В царствование Николая желтая, желчная, злая фигура Аракчеева нежно исчезает – Рогнедой, плачущей на гробе Анастасии, но школа его растет, но его ставленники, его ученики идут вперед. Школа писарей, кантонистов и аудиторов, дельцов и флигельманов, людей бездарных – но точных, людей бездушных – но полных честолюбия, людей посредственных – но которых «усердие все превозмогает»!
Для этих людей, может, найдется место в министерствах и в арестантских ротах, но, наверно, нет в повестях…[115 — В первом издании тут были пропущены несколько страниц; мыих помещаем в том виде, в котором они были написаны в Ницце в 1851 году.]
Как попал Анатоль в военную службу, трудно сказать. Эти вещи у нас делывались обыкновенно случайно. Сверх того, гражданская служба не могла нравиться, серьезно управлять имением еще не считалось делом, оставалась одна военная карьера.
Попавши в адъютанты к князю, Анатоль погибал от скуки. Юнкером он по крайней мере физически развлекался гимнастикой манежа и ученья. Адъютантом он ездил с князем на балы и обеды и праздно сидел по нескольку часов у него в зале. Но скучать ему пришлось недолго, новое скорбное столкновение воли с долгом вполне рассеяло его. В то время, когда всего менее кто-либо ждал похода, восстала Польша. Князь получил приказ выступить с своим корпусом и идти примкнуться к войску Дибича. Все засуетилось в его армии, князь ожил, забыл свои лета, целые дни верхом делал смотры и ревизии. Офицеры радовались отличиям и быстрому повышению, солдаты радовались, что не будет учений, беспрерывных смотров во время похода.
Анатоль, хранивший свято юные мечты студентского периода, хотя и удовлетворялся собственным одобрением за благородное биение сердца и искренним желанием освобождения крестьян, тем не менее все благородные симпатии его были за Польшу, на которую он шел врагом, палачом, слугой деспотизма[116 — Я рассказываю здесь план моей повести так, как он складывался в моей голове. Разумеется, мне нельзя бы было говорить о Польше и о восстании иначе как намеками.], – что же ему было делать? Подавать в отставку было поздно, сказаться больным – выдадут за труса. С непреодолимым отвращением, почти с раскаянием, явился он на поле битвы, совался в огонь без всякой нужды, но пули обходили его, а храбрость его была замечена; князь привязал ему сам георгиевский крест в петлицу. Товарищи завидовали ему.

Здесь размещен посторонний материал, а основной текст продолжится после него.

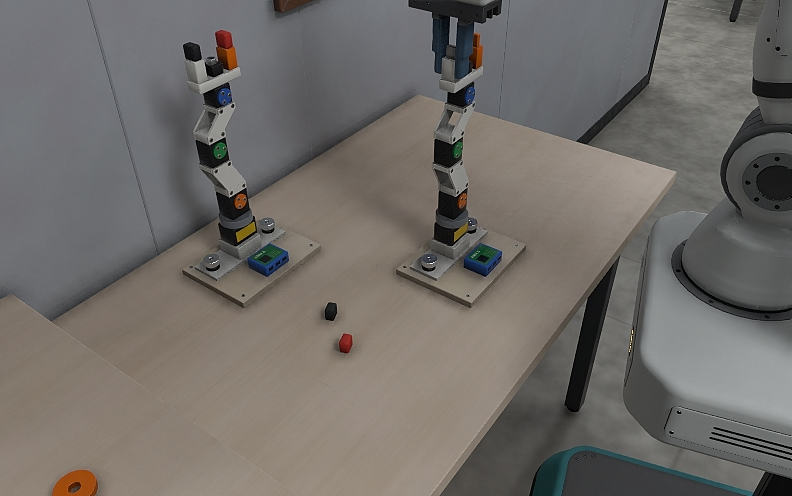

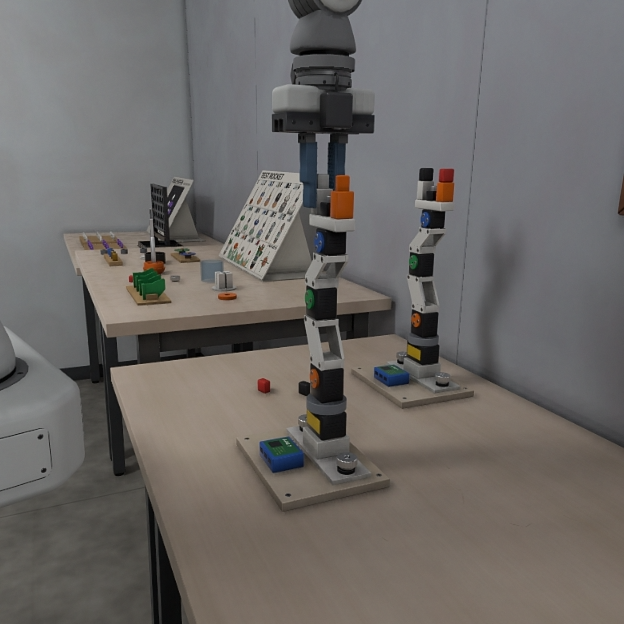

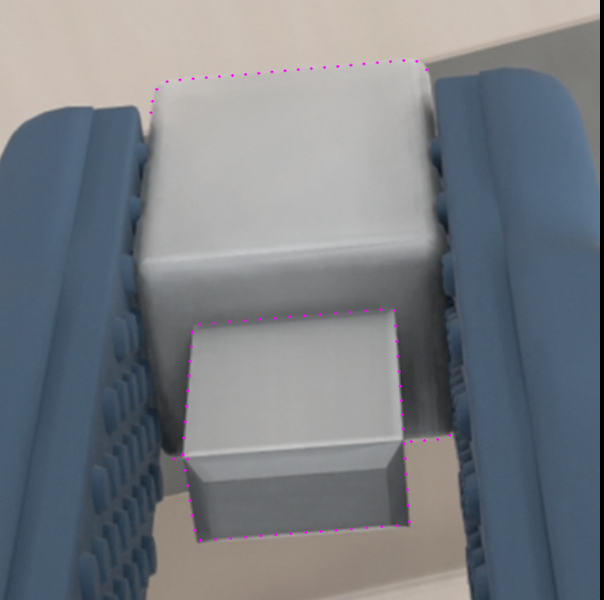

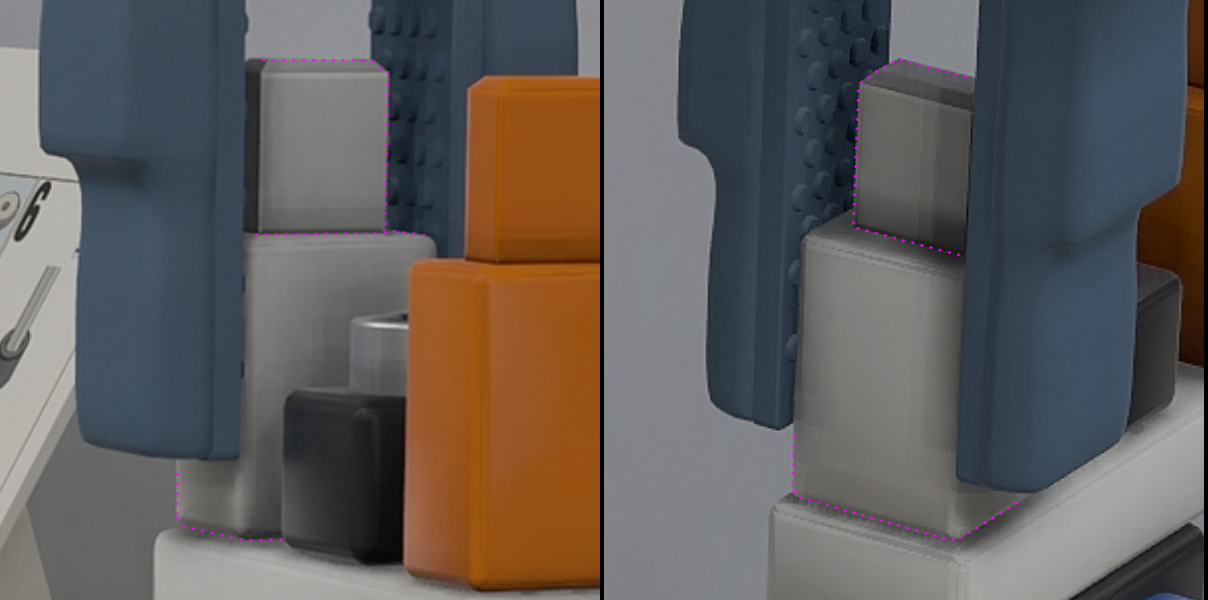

На приступе Варшавы граф Толь подъехал с князем к первому взятому бастиону, расцаловал майора, поздравил его с крестом и потом спросил его, указывая на толпу пленных: «Кто же у вас будет их беречь?» Майор, державший платок на ране, молчал и с испуганным недоумением смотрел в глаза генералу. «На приступе, – сказал Толь, – каждый человек нужен; если все офицеры наберут столько пленных, половина солдат выбудут из строя, – он сделал знак рукой и прибавил: – Понимаете?»[117 — Это – истинное происшествие, рассказанное мне самим офицером.] Майор понимал, но не говорил ни слова. Толь поморщился и, обернувшись, к Анатолю, сказал ему вполголоса: «Господин адъютант, майор, кажется, ослаб от раны, скажите старшему капитану: il faut en finir avec les prisonniers»[118 — с пленными надо покончить (франц.). – Ред.]. Анатоль стоял как вкопанный, рука его будто приросла к шляпе. «Ну чего ж вы ждете? Скажите, что я велел их расстрелять; адъютант ваш не очень расторопен», – заметил он князю, – повертывая лошадь и показывая ему зрительной трубой какие-то осадные работы.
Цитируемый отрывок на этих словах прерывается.